10-3 Either party has the obligation to keep confidential the contents of this contract and the business secrets of the other party.
10-4 If any provision of this contract is determined to be invalid or unenforceable under applicable current law, all other terms of this contract will continue to be valid. In such a case, the parties will replace the agreement with a valid agreement, and the effective agreement shall be as close as possible to the original agreement and the corresponding spirit and purpose of the contract.
10-5 By mutual agreement, the relevant provisions of this contract may be changed, but they shall be determined in writing.
10-6 One party's change notice, mailing address or other contact information shall notify the other party of the changed address and contact information within one month from the date of the change, otherwise the change party shall be liable for all consequences arising therefrom.
10-7 The understanding and interpretation of this contract shall be based on the purpose of the contract and the original meaning of the text and the understanding and practice of the industry. The title in this contract shall not affect the interpretation of this contract.

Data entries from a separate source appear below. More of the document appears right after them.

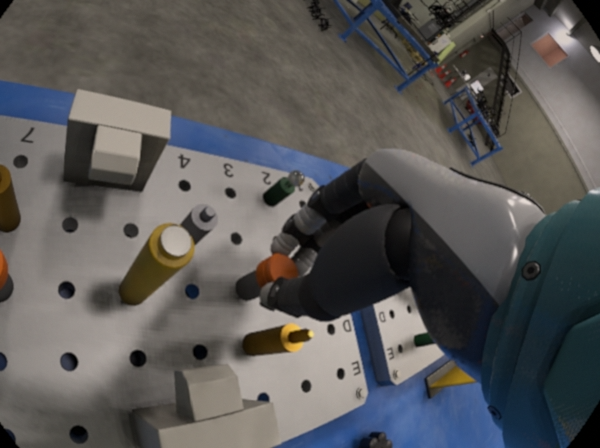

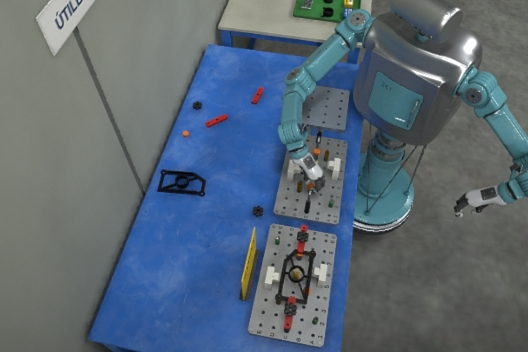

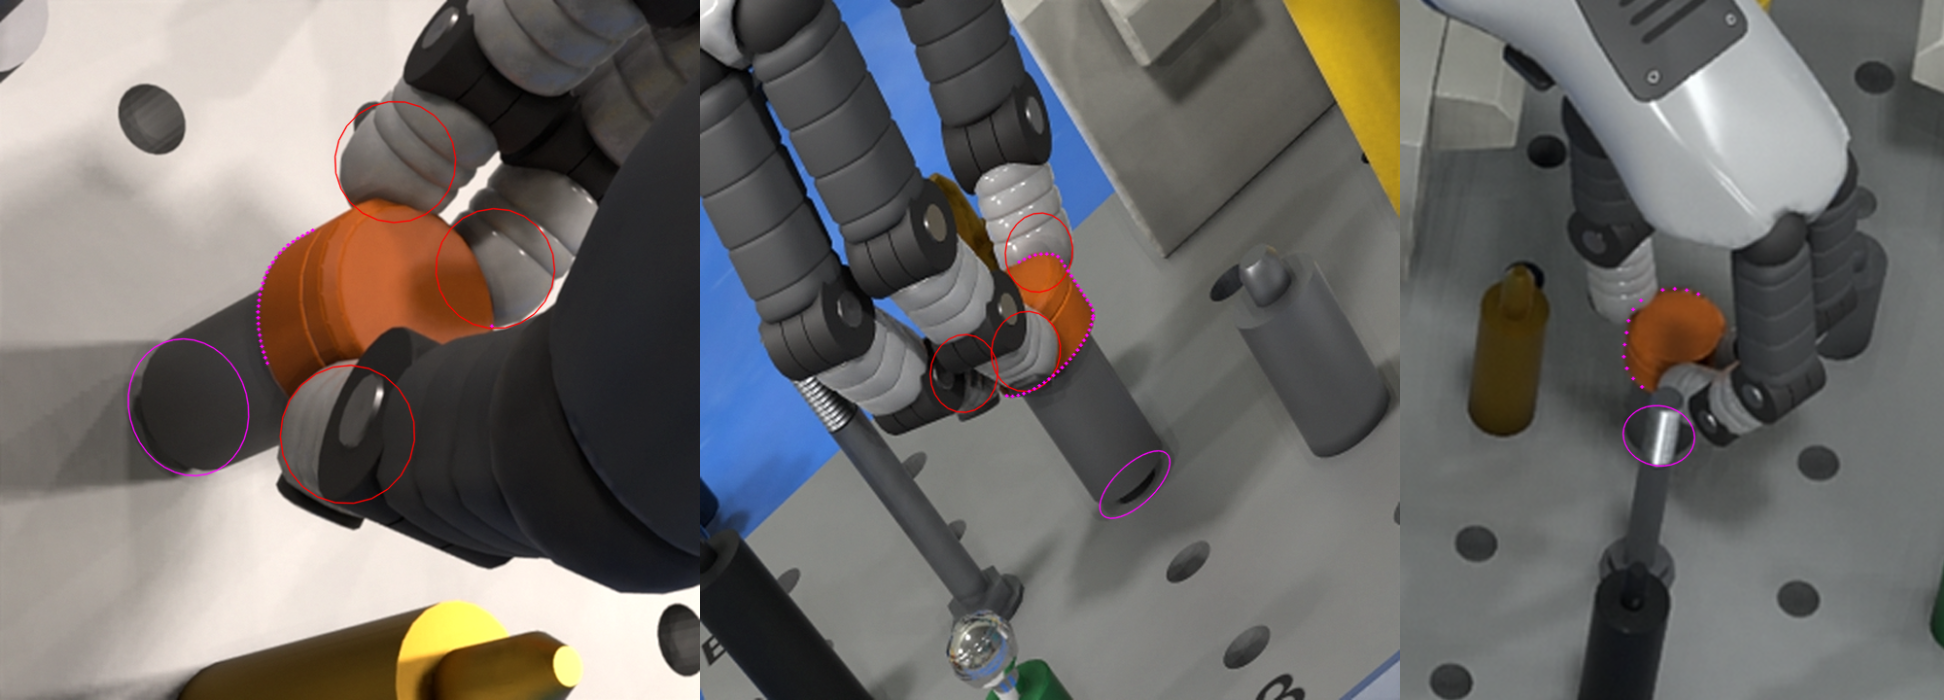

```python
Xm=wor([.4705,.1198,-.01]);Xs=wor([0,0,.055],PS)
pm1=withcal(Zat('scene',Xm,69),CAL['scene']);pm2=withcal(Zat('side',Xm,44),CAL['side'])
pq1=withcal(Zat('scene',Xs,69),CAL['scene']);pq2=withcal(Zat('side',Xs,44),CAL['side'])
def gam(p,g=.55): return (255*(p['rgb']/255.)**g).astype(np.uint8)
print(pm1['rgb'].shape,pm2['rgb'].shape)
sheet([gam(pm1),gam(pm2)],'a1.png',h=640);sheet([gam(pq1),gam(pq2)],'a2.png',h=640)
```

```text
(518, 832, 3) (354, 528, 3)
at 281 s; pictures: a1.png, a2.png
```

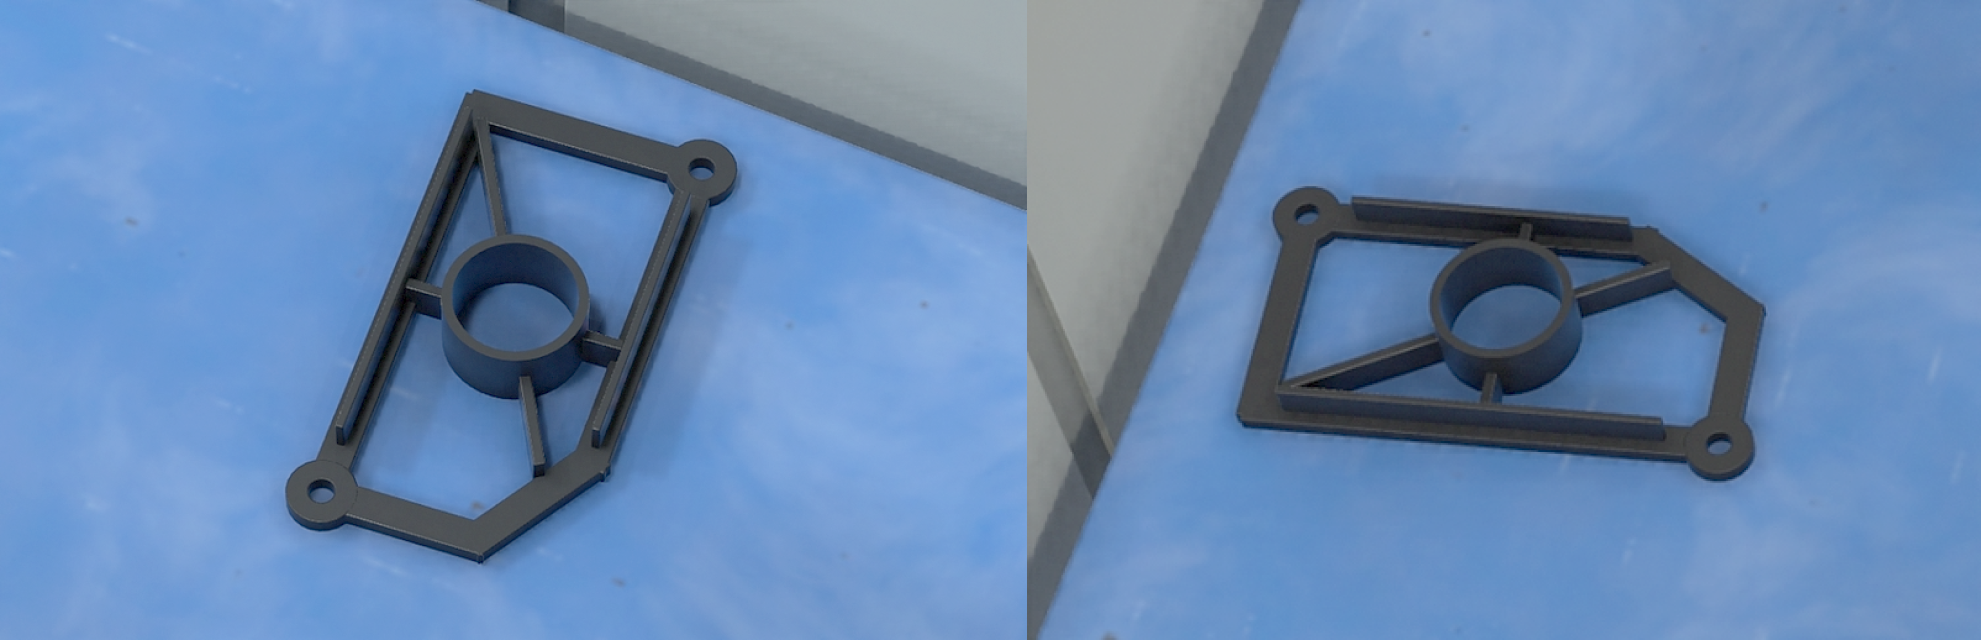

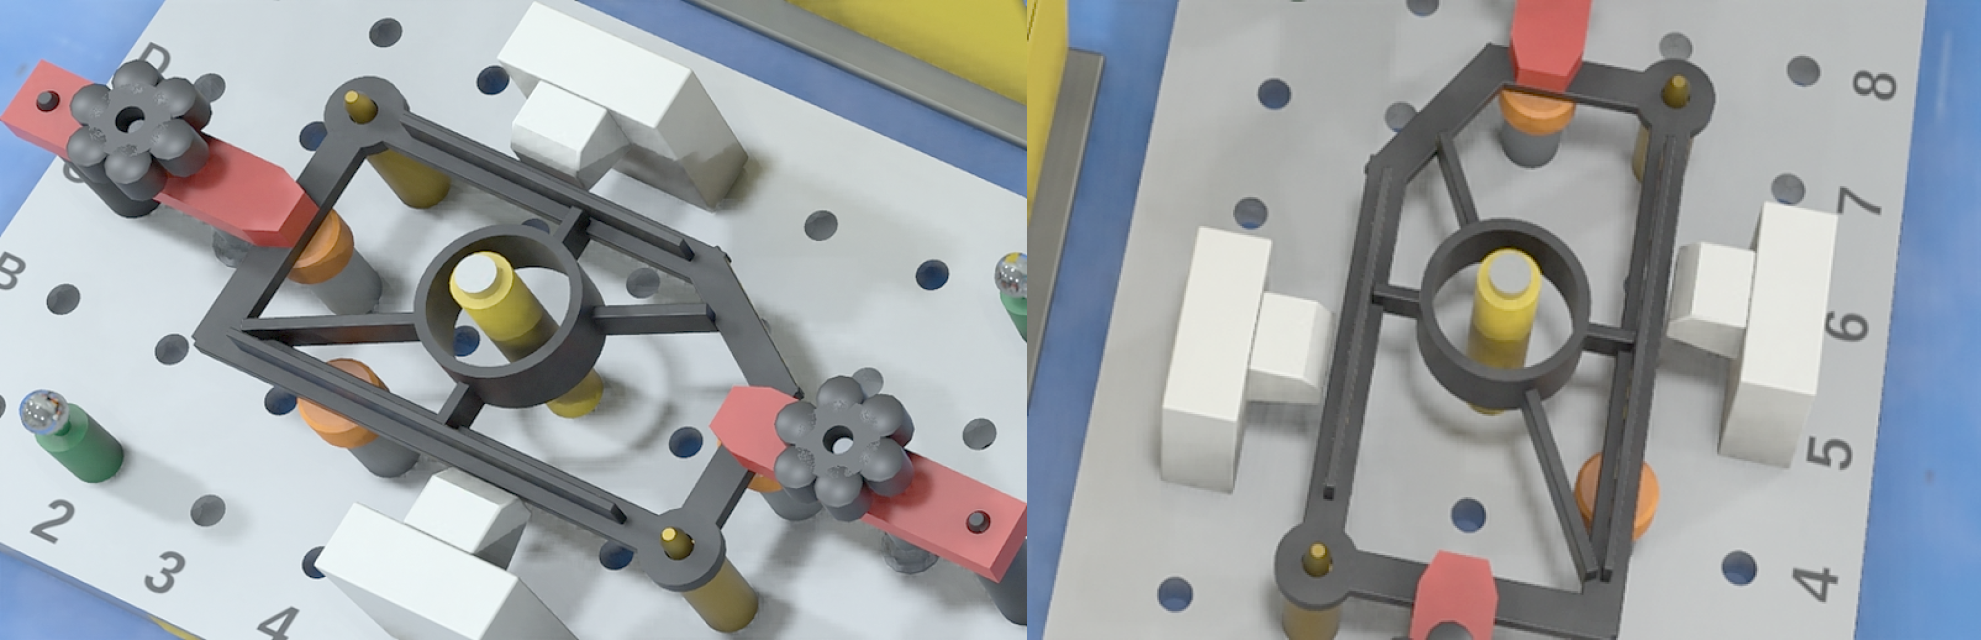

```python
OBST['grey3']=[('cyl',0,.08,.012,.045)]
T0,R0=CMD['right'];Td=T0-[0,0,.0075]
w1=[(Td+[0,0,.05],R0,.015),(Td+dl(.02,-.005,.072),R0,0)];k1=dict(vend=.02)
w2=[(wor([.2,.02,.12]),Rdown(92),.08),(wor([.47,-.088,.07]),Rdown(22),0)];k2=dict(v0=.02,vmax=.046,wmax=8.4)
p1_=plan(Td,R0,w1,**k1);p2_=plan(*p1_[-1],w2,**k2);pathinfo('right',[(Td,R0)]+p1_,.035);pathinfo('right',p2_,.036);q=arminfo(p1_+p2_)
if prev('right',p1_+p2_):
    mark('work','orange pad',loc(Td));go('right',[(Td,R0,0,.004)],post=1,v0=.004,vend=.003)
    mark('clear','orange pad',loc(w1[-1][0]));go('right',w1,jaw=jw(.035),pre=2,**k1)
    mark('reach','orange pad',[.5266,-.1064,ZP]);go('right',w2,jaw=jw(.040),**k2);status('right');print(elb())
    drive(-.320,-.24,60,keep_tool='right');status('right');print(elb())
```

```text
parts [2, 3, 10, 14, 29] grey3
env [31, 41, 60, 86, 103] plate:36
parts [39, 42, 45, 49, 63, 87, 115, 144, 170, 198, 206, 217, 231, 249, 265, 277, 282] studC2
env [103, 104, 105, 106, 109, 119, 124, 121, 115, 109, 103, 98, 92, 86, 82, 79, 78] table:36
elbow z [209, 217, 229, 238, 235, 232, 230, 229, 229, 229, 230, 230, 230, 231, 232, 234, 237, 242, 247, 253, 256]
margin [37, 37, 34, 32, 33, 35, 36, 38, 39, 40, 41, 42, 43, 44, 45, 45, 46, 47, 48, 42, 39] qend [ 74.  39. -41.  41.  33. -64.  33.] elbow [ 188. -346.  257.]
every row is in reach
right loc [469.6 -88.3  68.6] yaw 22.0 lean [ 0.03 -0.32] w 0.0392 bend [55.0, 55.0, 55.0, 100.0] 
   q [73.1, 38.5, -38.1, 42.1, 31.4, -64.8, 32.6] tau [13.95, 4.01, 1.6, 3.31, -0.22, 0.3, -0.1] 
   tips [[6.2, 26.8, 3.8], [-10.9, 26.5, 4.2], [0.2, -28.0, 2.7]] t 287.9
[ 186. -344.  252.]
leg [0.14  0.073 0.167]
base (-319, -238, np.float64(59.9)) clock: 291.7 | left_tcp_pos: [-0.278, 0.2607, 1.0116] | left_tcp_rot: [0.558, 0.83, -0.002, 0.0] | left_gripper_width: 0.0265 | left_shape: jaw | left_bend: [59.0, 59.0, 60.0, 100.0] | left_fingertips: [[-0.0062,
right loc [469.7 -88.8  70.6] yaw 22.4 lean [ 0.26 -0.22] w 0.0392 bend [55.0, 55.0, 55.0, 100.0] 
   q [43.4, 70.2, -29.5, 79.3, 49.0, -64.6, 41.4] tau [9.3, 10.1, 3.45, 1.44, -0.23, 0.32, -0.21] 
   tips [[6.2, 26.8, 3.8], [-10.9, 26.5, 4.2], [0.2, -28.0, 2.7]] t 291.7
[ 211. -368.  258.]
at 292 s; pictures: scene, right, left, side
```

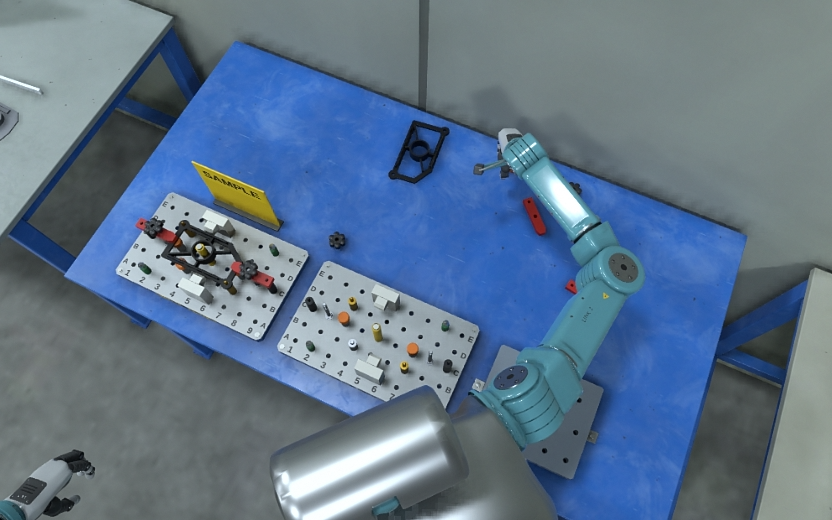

10-8 Changes in laws, administrative regulations and rules on which this contract is based, this contract shall change the relevant content; if the objective conditions on which the contract is based are changed significantly, resulting in the inability of this contract to be fulfilled, You can change the content of this contract or terminate the performance of the contract.
10-9 During the term of this contract, Party A agrees that Party B may transfer its rights and/or obligations in this contract to the corresponding Party B due to Party B's listing, acquisition, merger with third parties, name change, etc. The bearer of the obligation, but Party B shall ensure that Party A's rights in this contract will not be adversely affected as a result.
10-10 Both parties may terminate this contract due to serious difficulties in the operation of Party B, the bankruptcy entering the statutory period or being liquidated.
10-11 Both Party A and Party B shall perform this contract in accordance with the principle of honesty. If either party uses fraud, coercion or violence in its performance, the other party may terminate this contract and have the right to demand compensation from the other party.
10-12 If the relevant clauses or agreements of this contract are inconsistent or inconsistent with the relevant clauses previously signed by the parties or the relevant statements of Party B, this contract shall prevail; unless otherwise agreed by both parties.
Article 11 Supplementary Provisions
If there is any outstanding matter in this contract, the two parties will resolve it through negotiation. This contract is made in two copies, each party holds one copy, and after signing and stamping, it takes effect, and the final signing date is the effective date of the contract. Both contracts are equally valid.